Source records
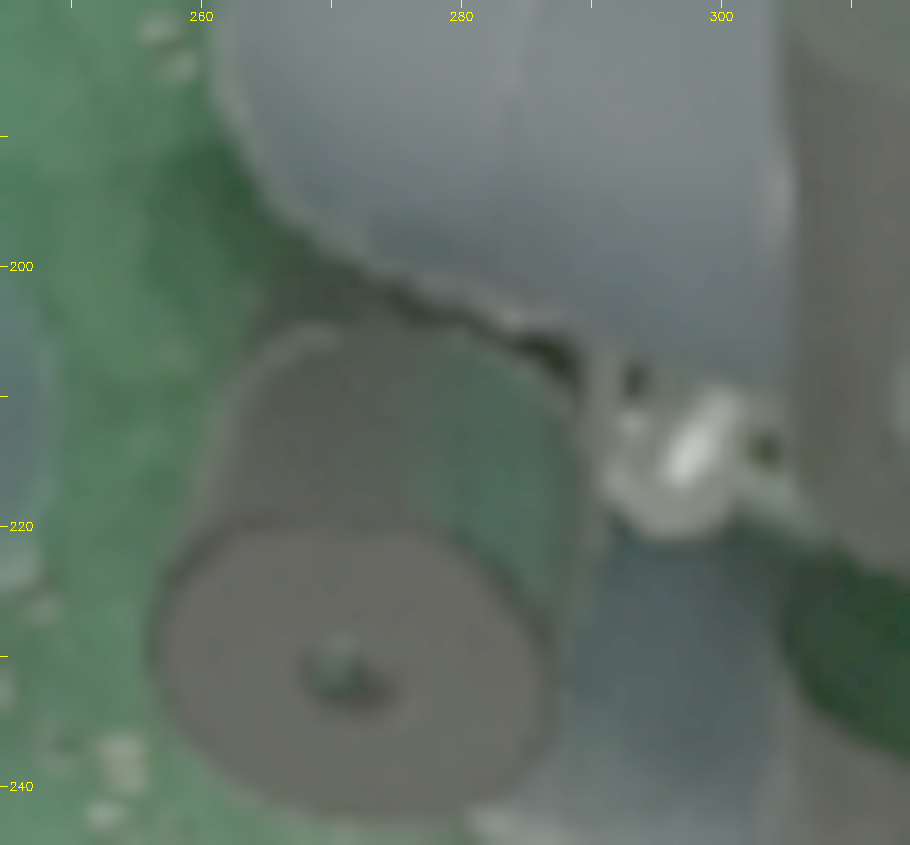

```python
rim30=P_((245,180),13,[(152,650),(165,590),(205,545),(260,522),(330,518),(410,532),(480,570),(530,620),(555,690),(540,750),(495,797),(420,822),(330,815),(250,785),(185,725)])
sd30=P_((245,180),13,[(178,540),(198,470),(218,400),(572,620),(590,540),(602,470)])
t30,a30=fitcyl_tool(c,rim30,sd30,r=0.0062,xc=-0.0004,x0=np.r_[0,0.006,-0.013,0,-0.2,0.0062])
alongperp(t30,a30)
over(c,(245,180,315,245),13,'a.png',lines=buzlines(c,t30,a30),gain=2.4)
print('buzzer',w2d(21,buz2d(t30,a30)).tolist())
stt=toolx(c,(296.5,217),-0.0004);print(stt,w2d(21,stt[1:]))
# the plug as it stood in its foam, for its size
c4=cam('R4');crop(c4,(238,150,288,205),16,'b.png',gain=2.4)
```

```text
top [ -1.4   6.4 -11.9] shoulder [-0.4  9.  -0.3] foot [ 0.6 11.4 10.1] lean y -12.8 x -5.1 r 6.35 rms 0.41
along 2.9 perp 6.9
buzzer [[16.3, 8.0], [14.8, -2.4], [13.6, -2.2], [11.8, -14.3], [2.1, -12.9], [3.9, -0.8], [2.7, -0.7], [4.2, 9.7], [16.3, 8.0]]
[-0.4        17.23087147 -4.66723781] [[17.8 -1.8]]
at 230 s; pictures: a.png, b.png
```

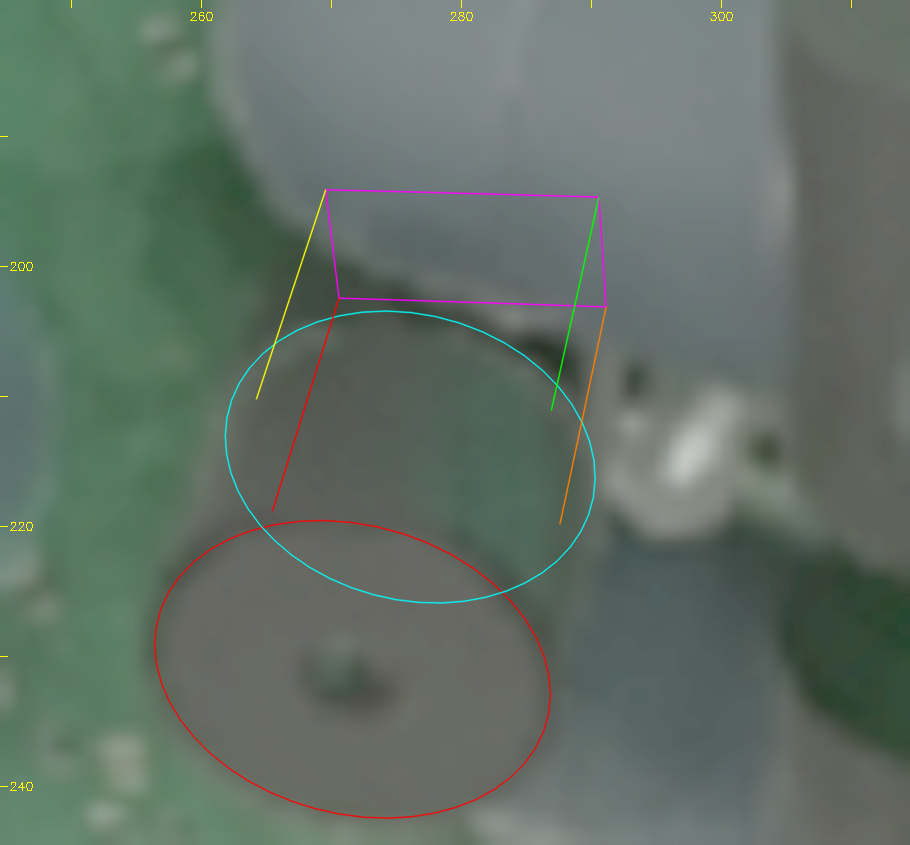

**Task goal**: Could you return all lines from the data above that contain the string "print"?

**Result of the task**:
print('buzzer',w2d(21,buz2d(t30,a30)).tolist())
stt=toolx(c,(296.5,217),-0.0004);print(stt,w2d(21,stt[1:]))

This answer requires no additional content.